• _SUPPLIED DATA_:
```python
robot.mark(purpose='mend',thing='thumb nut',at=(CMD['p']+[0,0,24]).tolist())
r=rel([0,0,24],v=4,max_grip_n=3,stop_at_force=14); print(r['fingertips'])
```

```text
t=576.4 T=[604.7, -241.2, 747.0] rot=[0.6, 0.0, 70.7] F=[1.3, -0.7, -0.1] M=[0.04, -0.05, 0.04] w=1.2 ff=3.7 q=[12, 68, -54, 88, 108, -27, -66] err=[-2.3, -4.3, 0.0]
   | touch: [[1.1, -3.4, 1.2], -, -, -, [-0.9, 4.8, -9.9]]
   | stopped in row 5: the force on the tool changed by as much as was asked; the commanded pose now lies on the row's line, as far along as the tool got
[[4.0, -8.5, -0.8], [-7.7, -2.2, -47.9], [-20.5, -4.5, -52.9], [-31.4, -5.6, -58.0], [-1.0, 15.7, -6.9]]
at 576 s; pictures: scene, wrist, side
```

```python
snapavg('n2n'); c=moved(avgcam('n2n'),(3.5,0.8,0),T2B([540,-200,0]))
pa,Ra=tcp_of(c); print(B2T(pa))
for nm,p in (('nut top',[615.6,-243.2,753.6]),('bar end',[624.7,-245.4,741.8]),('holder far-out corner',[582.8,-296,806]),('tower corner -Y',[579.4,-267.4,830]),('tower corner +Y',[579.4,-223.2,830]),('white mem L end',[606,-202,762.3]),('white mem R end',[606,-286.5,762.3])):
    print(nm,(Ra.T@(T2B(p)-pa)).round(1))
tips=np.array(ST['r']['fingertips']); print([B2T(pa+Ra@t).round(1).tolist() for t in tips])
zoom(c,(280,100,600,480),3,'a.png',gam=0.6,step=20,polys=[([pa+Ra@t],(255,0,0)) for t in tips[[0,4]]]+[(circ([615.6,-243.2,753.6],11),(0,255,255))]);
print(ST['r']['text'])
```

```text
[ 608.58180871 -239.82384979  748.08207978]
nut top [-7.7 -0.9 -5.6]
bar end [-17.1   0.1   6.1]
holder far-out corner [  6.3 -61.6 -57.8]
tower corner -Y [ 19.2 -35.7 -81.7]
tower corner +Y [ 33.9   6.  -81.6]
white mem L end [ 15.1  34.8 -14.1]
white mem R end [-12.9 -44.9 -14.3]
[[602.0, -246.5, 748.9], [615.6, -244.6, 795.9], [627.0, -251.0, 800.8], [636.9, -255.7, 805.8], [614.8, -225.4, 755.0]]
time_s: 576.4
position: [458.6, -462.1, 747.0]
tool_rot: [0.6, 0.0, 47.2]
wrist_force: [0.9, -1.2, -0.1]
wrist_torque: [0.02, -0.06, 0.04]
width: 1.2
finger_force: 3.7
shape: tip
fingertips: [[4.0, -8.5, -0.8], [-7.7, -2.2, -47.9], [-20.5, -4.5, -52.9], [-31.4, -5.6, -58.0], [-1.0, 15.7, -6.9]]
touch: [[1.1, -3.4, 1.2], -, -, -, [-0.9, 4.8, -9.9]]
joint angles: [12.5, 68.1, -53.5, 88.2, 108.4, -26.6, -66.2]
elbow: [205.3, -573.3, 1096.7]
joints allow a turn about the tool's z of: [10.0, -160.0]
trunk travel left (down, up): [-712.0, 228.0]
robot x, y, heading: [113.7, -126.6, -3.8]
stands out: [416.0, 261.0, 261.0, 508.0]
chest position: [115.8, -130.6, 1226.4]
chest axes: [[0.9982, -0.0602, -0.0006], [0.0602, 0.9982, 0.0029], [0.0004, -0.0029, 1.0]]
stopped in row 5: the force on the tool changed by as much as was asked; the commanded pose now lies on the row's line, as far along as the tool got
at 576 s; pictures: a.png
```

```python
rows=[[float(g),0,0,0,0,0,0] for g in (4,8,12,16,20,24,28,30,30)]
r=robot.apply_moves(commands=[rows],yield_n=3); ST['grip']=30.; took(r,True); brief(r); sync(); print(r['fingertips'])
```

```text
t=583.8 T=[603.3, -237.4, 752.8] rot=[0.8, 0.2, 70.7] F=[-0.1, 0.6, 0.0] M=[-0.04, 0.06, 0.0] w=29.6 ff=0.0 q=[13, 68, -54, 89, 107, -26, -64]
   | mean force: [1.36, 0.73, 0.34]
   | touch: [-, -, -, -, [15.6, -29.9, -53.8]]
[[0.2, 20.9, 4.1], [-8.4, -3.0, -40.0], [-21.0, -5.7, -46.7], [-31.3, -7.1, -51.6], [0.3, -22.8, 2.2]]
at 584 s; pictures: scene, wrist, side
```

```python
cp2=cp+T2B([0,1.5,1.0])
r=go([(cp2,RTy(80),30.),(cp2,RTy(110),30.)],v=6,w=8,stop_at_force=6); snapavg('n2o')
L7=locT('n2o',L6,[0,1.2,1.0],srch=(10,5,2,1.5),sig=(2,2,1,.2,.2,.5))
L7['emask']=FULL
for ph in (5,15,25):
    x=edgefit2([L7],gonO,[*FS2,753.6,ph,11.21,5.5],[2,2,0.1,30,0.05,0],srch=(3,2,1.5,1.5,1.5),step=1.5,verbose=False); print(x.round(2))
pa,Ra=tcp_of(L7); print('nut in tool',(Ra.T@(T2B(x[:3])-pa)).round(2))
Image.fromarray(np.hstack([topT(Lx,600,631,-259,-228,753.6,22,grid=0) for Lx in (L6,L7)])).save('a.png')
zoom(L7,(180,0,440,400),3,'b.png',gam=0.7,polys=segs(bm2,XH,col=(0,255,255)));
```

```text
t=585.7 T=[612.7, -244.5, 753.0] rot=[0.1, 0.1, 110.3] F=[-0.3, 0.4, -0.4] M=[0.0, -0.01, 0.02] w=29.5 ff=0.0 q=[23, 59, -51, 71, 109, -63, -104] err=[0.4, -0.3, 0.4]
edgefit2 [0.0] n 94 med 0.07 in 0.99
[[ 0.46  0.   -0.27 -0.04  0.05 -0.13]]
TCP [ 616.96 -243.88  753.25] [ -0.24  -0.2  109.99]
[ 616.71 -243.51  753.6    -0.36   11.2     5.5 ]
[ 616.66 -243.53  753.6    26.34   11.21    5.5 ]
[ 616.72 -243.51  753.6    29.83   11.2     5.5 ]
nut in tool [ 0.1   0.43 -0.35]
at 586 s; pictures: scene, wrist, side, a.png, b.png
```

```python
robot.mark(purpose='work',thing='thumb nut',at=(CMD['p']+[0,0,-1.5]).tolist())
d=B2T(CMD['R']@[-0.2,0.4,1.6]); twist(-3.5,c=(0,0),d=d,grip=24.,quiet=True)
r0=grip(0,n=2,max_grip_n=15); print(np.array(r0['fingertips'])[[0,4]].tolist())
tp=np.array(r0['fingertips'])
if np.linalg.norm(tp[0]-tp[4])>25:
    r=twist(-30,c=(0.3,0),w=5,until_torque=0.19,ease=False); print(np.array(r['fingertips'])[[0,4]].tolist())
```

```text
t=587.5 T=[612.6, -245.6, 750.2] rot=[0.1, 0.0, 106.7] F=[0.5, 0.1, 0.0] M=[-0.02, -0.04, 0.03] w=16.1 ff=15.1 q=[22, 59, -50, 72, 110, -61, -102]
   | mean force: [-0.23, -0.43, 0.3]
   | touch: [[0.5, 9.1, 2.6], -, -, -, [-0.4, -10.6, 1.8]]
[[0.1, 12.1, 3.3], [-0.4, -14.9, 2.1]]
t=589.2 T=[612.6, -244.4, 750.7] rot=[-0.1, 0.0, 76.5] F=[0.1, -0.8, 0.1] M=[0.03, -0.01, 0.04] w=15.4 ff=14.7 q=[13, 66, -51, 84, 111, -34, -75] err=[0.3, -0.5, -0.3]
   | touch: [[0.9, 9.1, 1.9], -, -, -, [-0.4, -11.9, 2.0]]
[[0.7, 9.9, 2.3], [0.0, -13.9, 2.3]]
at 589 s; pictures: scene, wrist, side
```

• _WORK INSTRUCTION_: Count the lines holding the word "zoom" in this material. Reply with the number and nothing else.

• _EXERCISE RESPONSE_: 2